Ultimately the Dodger is caught with a stolen silver snuff box and presumably sent to a penal colony in Australia (only alluded to in the novel). The absurdity of the master pickpocket being caught over something so small is remarked upon in the book.
They've found the gentleman as owns the box; two or three more's a coming to 'dentify him; and the Artful's booked for a passage out,' replied Master Bates. 'I must have a full suit of mourning, Fagin, and a hatband, to wisit him in, afore he sets out upon his travels. To think of Jack Dawkins—lummy Jack—the Dodger—the Artful Dodger—going abroad for a common twopenny-halfpenny sneeze-box! I never thought he'd a done it under a gold watch, chain, and seals, at the lowest. Oh, why didn't he rob some rich old gentleman of all his walables, and go out as a gentleman, and not like a common prig, without no honour nor glory!
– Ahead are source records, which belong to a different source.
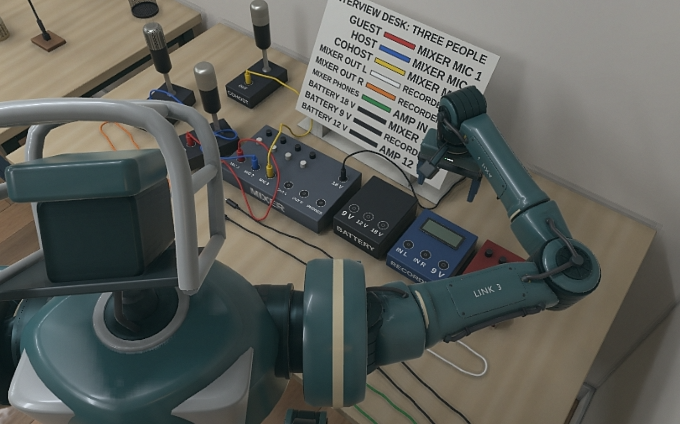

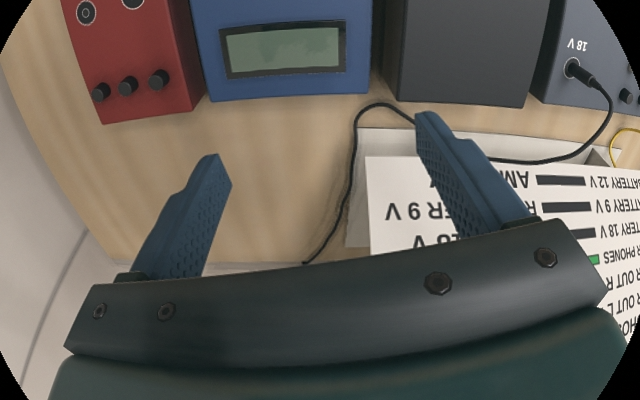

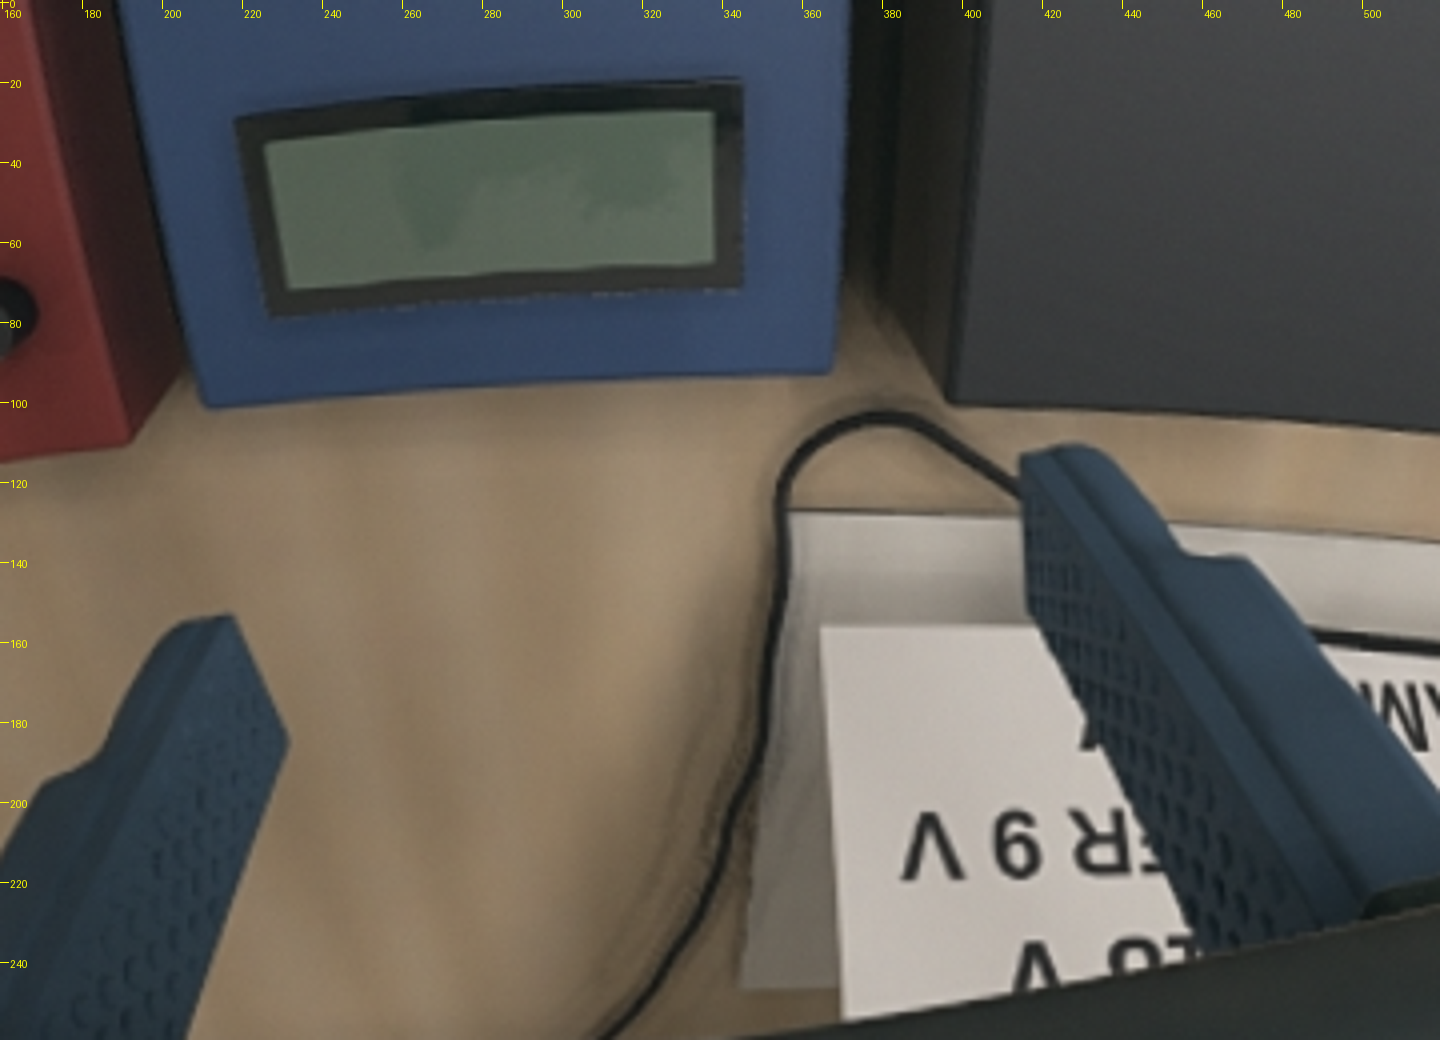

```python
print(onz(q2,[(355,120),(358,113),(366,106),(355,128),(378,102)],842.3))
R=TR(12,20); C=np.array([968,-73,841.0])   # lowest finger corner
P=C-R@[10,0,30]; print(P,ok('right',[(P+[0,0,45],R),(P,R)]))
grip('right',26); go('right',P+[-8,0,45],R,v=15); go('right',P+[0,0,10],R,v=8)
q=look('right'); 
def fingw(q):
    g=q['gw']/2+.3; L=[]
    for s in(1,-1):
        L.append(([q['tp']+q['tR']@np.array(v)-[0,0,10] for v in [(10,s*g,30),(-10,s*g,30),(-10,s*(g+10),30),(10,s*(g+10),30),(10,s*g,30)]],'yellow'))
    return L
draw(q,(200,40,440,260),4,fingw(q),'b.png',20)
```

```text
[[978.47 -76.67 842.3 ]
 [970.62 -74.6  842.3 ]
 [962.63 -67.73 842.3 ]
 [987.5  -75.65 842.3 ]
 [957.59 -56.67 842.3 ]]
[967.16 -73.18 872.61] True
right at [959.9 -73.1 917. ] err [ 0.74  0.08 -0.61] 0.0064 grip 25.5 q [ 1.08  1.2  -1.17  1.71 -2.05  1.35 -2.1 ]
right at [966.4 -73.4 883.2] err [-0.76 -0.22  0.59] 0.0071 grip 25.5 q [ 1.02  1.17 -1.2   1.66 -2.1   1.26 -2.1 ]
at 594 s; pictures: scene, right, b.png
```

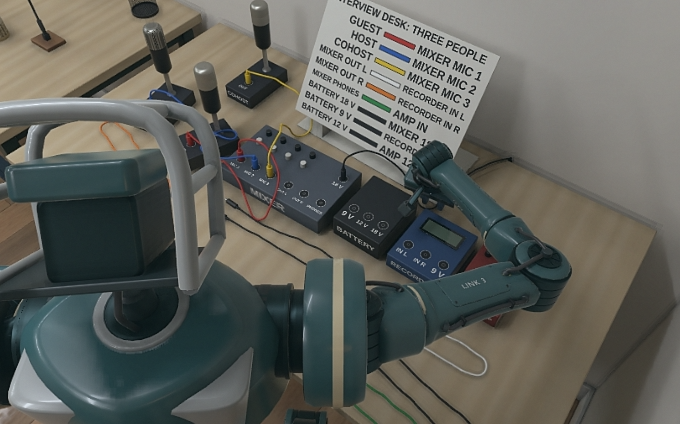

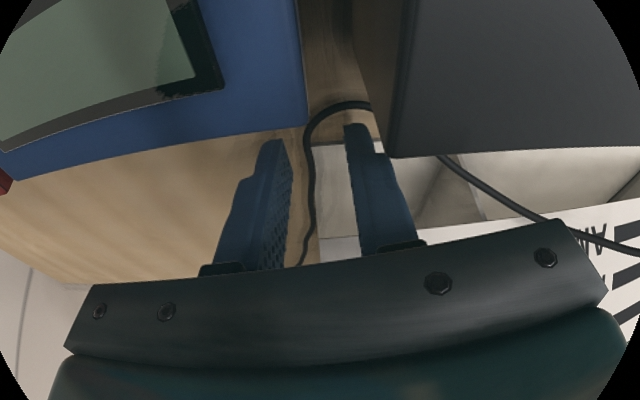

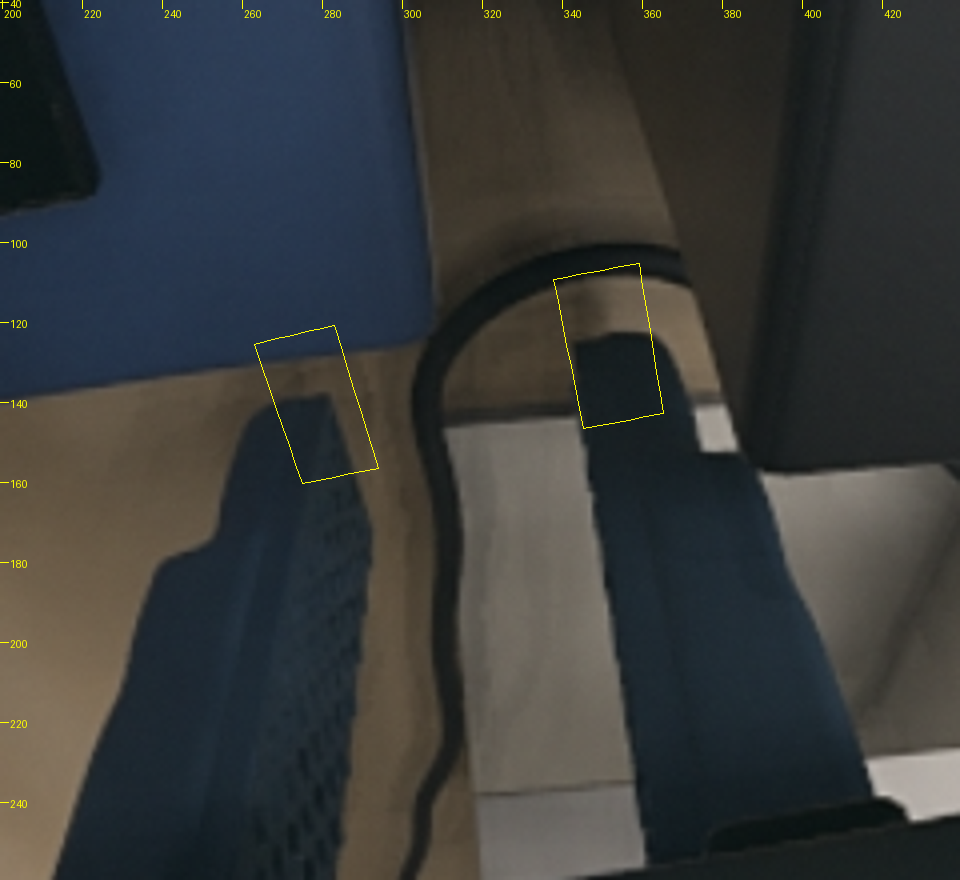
The Dodger chooses to consider himself a "victim of society," roaring in the courtroom, "I am an Englishman; where are my privileges?" The judge has little patience with the Dodger's posturing, and orders him out of the courtroom immediately after the jury convicts him of the theft. Dickens describes him this way:
With these last words, the Dodger suffered himself to be led off by the collar, threatening, till he got into the yard, to make a parliamentary business of it, and then grinning in the officer's face, with great glee and self-approval.


He was a snub-nosed, flat-browed, common-faced boy enough; and as dirty a juvenile as one would wish to see; but he had about him all the airs and manners of a man. He was short of his age: with rather bow-legs, and little, sharp, ugly eyes. His hat was stuck on the top of his head so lightly, that it threatened to fall off every moment--and would have done so, very often, if the wearer had not had a knack of every now and then giving his head a sudden twitch, which brought it back to its old place again. He wore a man's coat, which reached nearly to his heels. He had turned the cuffs back, half-way up his arm, to get his hands out of the sleeves: apparently with the ultimate view of thrusting them into the pockets of his corduroy trousers; for there he kept them. He was, altogether, as roystering and swaggering a young gentleman as ever stood four feet six, or something less, in the bluchers.

Dickens had first used a similar term in his previous novel, ''The Pickwick Papers''. At the close of Chapter 16, Sam Weller refers to the recent schemes of Mr. Jingle: "Reg'lar do, sir; artful dodge."
The Artful Dodger, though a pickpocket, is not a heartless character. He has a great respect for Fagin, to whom he delivers all of the pickpocketing spoils without question.